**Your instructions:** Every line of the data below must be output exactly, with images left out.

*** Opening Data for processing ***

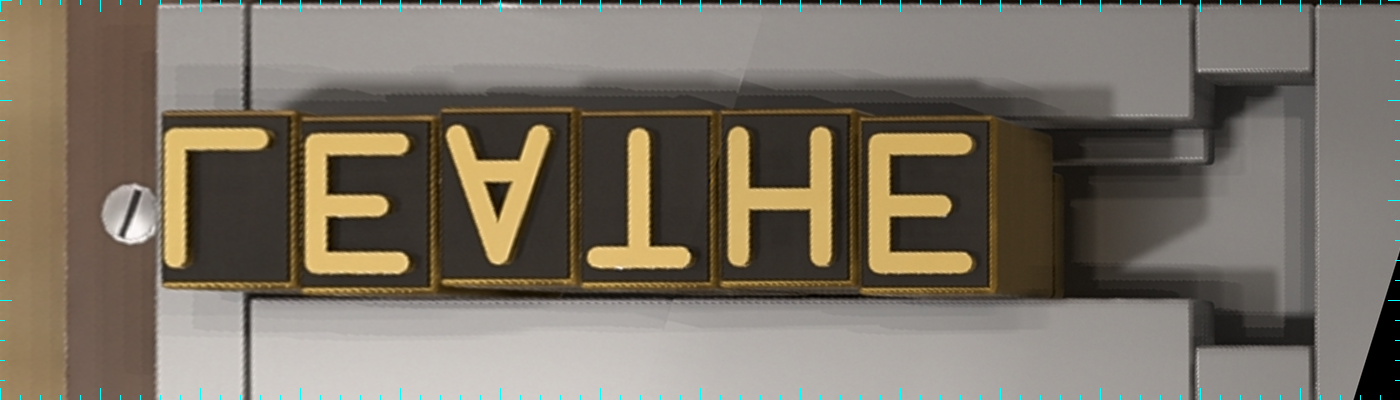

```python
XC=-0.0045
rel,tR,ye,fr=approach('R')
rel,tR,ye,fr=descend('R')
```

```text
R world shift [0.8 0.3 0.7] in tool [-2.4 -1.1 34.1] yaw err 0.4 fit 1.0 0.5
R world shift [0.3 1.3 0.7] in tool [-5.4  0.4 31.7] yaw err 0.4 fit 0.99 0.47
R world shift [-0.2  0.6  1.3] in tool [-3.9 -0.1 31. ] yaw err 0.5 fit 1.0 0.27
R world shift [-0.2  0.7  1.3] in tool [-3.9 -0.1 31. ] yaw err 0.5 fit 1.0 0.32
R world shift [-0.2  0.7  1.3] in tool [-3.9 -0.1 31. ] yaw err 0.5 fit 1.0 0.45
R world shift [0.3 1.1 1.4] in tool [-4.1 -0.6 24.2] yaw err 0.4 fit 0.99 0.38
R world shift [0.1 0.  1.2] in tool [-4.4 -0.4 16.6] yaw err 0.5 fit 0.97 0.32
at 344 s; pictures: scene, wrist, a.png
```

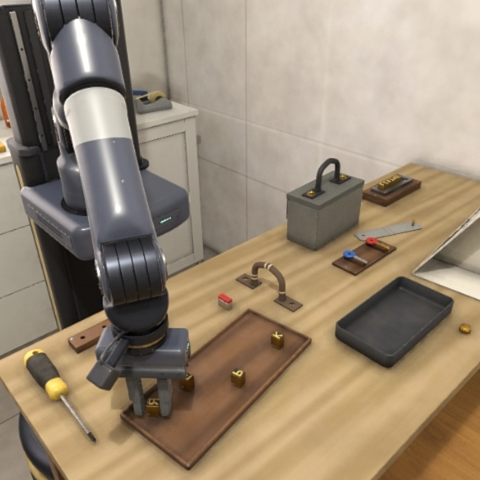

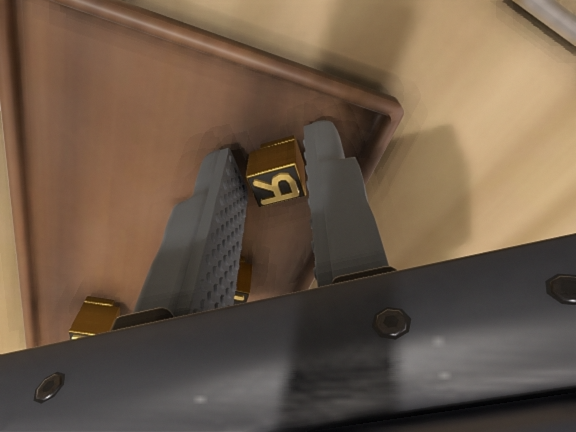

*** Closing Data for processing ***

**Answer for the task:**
```python
XC=-0.0045
rel,tR,ye,fr=approach('R')
rel,tR,ye,fr=descend('R')
```

```text
R world shift [0.8 0.3 0.7] in tool [-2.4 -1.1 34.1] yaw err 0.4 fit 1.0 0.5
R world shift [0.3 1.3 0.7] in tool [-5.4  0.4 31.7] yaw err 0.4 fit 0.99 0.47
R world shift [-0.2  0.6  1.3] in tool [-3.9 -0.1 31. ] yaw err 0.5 fit 1.0 0.27
R world shift [-0.2  0.7  1.3] in tool [-3.9 -0.1 31. ] yaw err 0.5 fit 1.0 0.32
R world shift [-0.2  0.7  1.3] in tool [-3.9 -0.1 31. ] yaw err 0.5 fit 1.0 0.45
R world shift [0.3 1.1 1.4] in tool [-4.1 -0.6 24.2] yaw err 0.4 fit 0.99 0.38
R world shift [0.1 0.  1.2] in tool [-4.4 -0.4 16.6] yaw err 0.5 fit 0.97 0.32
at 344 s; pictures: scene, wrist, a.png
```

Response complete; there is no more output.